The original algorithm consisted of the four steps above. Here, however, we repeat the last two steps a few times to obtain better grids. The resulting algorithm is a special case of a more general framework described by Hauge et al. [2].

The purpose of the example is to demonstrate the main coarsening steps for a single layer of the SPE10 model and compare the flow-adapted grid with streamlines traced from the flow field used to adapt the grid.

References:

  1. J. E. Aarnes, V. L. Hauge, Y. Efendiev, Coarsening of three-dimensional Structured and unstructured grids for subsurface flow.

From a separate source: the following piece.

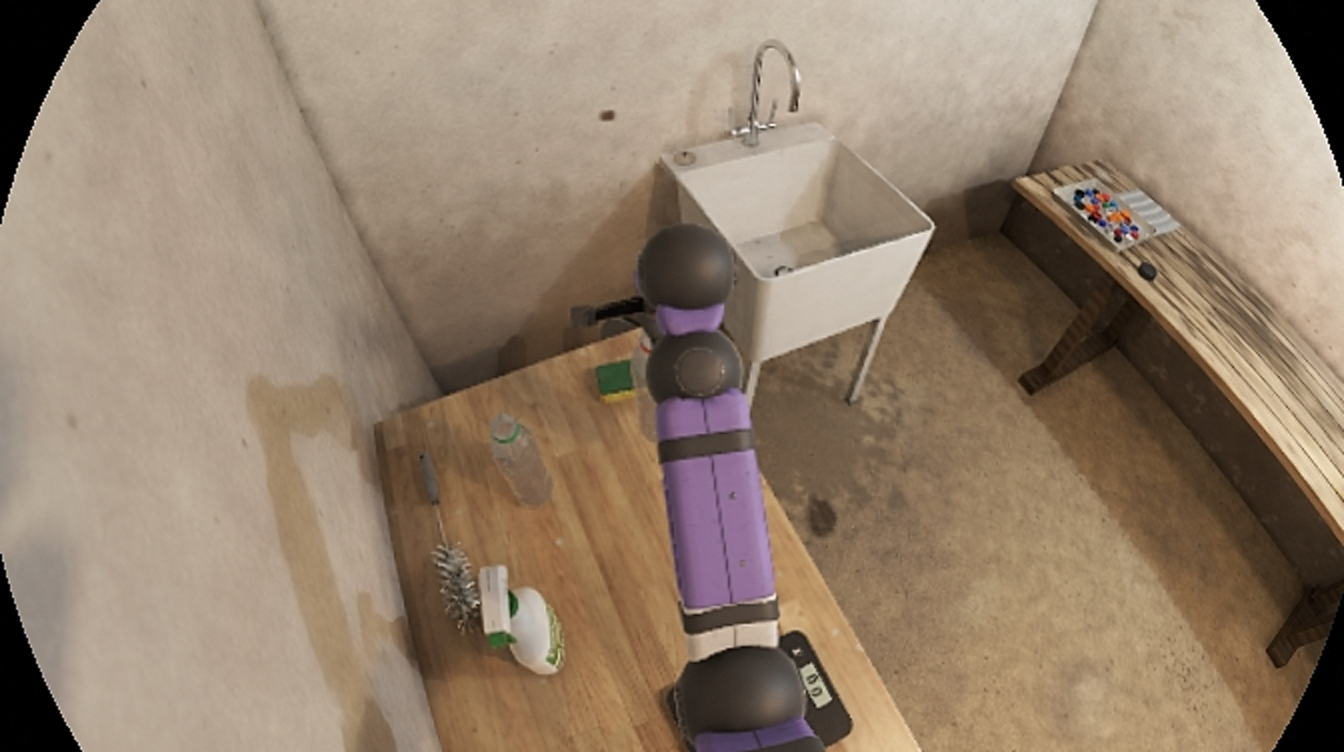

Advances in Water Resources, Volume 30, Issue 11, November 2007, pp. 2177--2193.
  2. V. L. Hauge, K.-A. Lie, J. R. Natvig, Grid coarsening based on amalgamation for multi-fidelity transport solvers, September 2010. http://www.sintef.no/Projectweb/GeoScale/Publications/

Contents

Set up and solve flow problem

As our example, we consider a standard five spot with heterogeneity sampled from Model 2 of the 10th SPE Comparative Solution Project, which we assume that the user has downloaded to a specific data directory using the functions supplied as part of the MRST data sets.

try
   require spe10
catch me
   mrstModule add spe10;
end

try
   require gridtools
catch me
   mrstModule add gridtools;
end

try
   require coarsegrid
catch me
   mrstModule add coarsegrid;
end

[G, W, rock] = SPE10_setup(25);
rock.poro    = max(rock.poro, 1e-3);
rock.perm    = rock.perm(:,1);
fluid        = initSingleFluid('mu' , 1*centi*poise     , ...
                               'rho', 1014*kilogram/meter^3);

% Solve for pressure and velocity, using no-flow boundary conditions.
rSol = initState(G, W, 0);
T    = computeTrans(G, rock);
rSol = incompTPFA(rSol, G, T, fluid, 'wells', W);

Compute indicator and set parameters used later in the algorithm

Compute a scalar, cell-wise velocity measure and use the logarithm of the velocity measure as our flow indicator

v = faceFlux2cellVelocity(G, rSol.flux);
v = sqrt(sum(v .^ 2, 2));
iVel = log10(v);
iVel = iVel - min(iVel) + 1;
NL = 10;
NU = 75;

Segment indicator into bins

In the first step, we segment the indicator value into ten bins. An alternative choice could have been to set numBins = round(max(iVel)-min(iVel))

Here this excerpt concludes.